Web sites are getting faster--slowly

Page-load speeds for the top 2,000 retail sites in 2011 loaded on average in 10 seconds, a Strangeloop study found. The median speed was 8.4 seconds. Strangeloop

Page-load speeds for the top 2,000 retail sites in 2011 loaded on average in 10 seconds, a Strangeloop study found. The median speed was 8.4 seconds.
Page-load speeds for the top 2,000 retail sites in 2011 loaded on average in 10 seconds, a Strangeloop study found. The median speed was 8.4 seconds.
Strangeloop

Many Web developers have gotten the message: a faster site means people buy more, read more, interact more, and return more.
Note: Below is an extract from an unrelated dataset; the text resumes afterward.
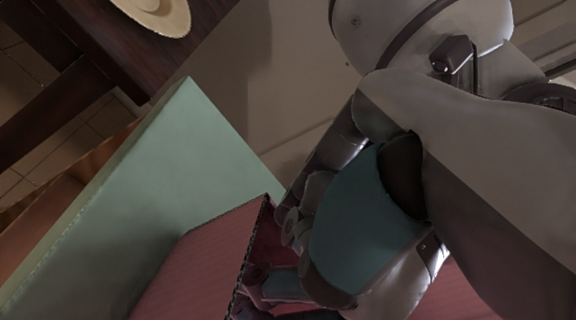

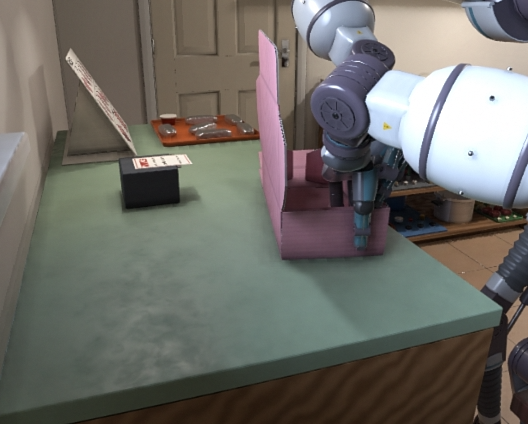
But apparently the message hasn't sunk in far enough, because the top 2,000 retail Web sites still take 10 seconds to load on average, according to a study by Strangeloop Networks released yesterday. The list of the top retail sites comes from Amazon's Alexa list of top sites.
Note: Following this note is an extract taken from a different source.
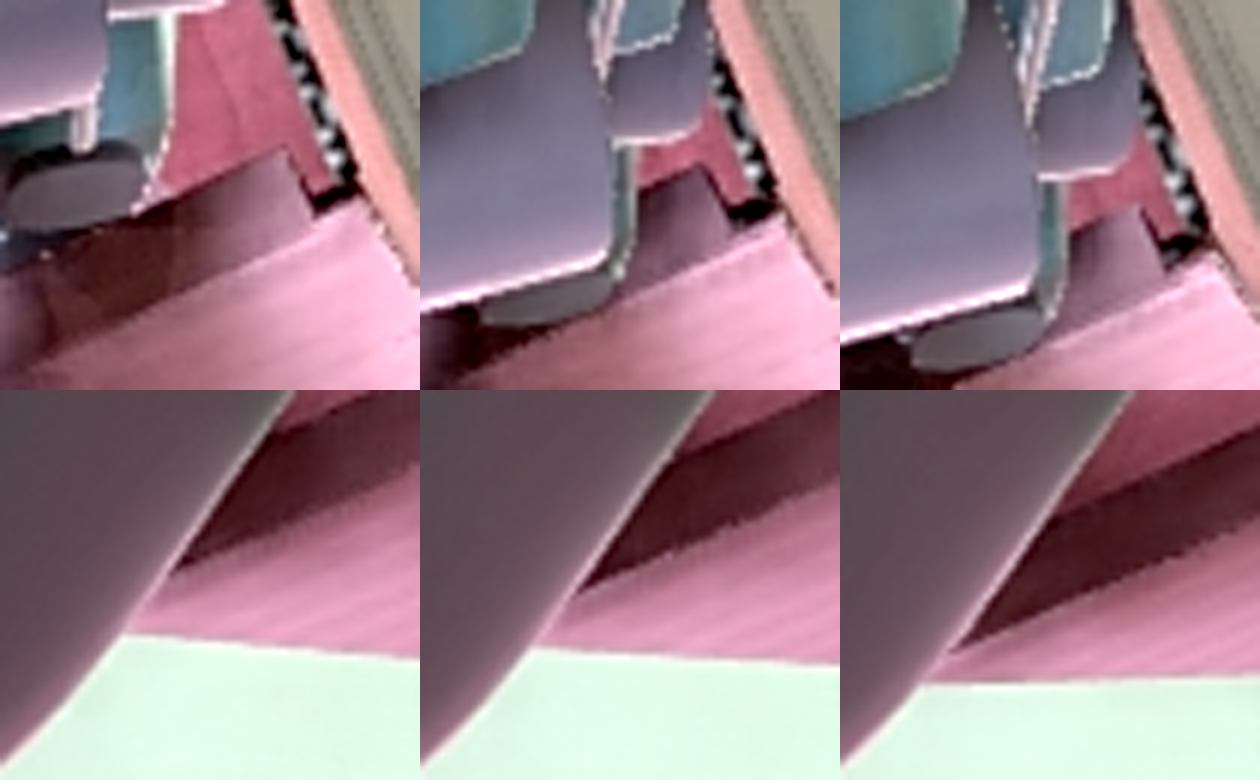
Strangeloop is in the business of helping customers speed up their Web sites, so it has an agenda to push, but that shouldn't deter developers from taking a look at the study's findings.

One big issue in particular jumped out at me after a chat with Strangeloop President Joshua Bixby: Web developers should test their pages the way their readers see it, not the way they see it on their own machines.
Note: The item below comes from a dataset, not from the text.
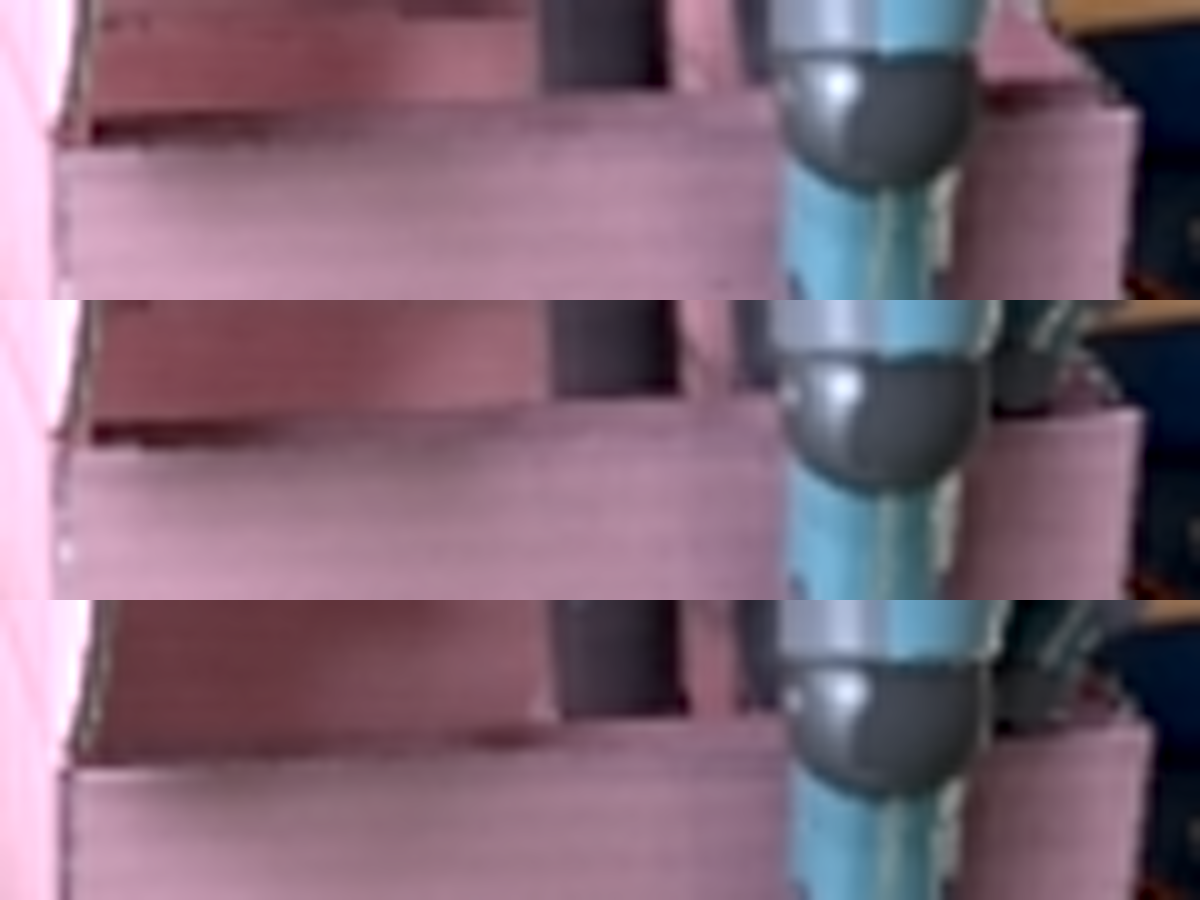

Strangeloop's study uses a speed-testing tool called WebPagetest developed by Patrick Meenan, who started it at AOL but who now works for Google. That test adds delays called latency to round-trip communications to better simulate how ordinary people several steps removed from a Web site see it, Bixby said.

"Most tests are run out of a huge data center with absolutely no latency and with bandwidth that is outrageous," Bixby said. "These test machines in data centers are next to the content delivery machines. They're just sending bits across a cage." That typically hides problems that real-world users have.

Latency matters a lot, in particular because it's a problem that compounds as a Web browser has to make multiple network connections to Web servers to request new elements. There are lot of tricks to reduce the number of requests a browser must make, but the Strangeloop study shows the complexity of Web pages is increasing at the same time as economization measures and browser speed are improving.

"Pages continue to get bigger and continue to have more requests," Bixby said. "In some ways we're losing the battle--or maybe it's a stalemate. We're not getting much better."

Although the first time viewing a page got faster, repeat views slowed down.
Although the first time viewing a page got faster, repeat views slowed down.
Strangeloop

Well, maybe not losing that badly. Overall, the study found the top 2,000 retail Web sites load about 10 percent faster than a year earlier. And though the top 100 of those are slower on average--10.36 seconds compared to 10.00 for the overall group--they're benefiting from some optimization, Strangeloop said. That's because the top 100 sites on average make 98 requests for resources such as images or JavaScript libraries, compared to 77 for the overall group.

Another step backward came in how long a repeat view of a Web page took. Returning to a Web site should go faster, since browsers cache resources on computers for faster retrieval later, but repeat views actually slowed. In last year's study, a repeat view took on average 5.10 seconds, but this year, it was 6.20 seconds.

One more finding concerned browsers. Here, Microsoft's IE9 edged out Google's Chrome, Firefox's Mozilla, and IE7 to win the speed crown. On average, IE9 took 7.12 seconds to load the pages compared to 7.15 seconds for Firefox 7, 7.5 seconds for Chrome, and 10 seconds for IE7.

"Microsoft has started to catch up," Bixby said. "More than catch up--IE9 is equal and in some tests surpass some of these other browsers."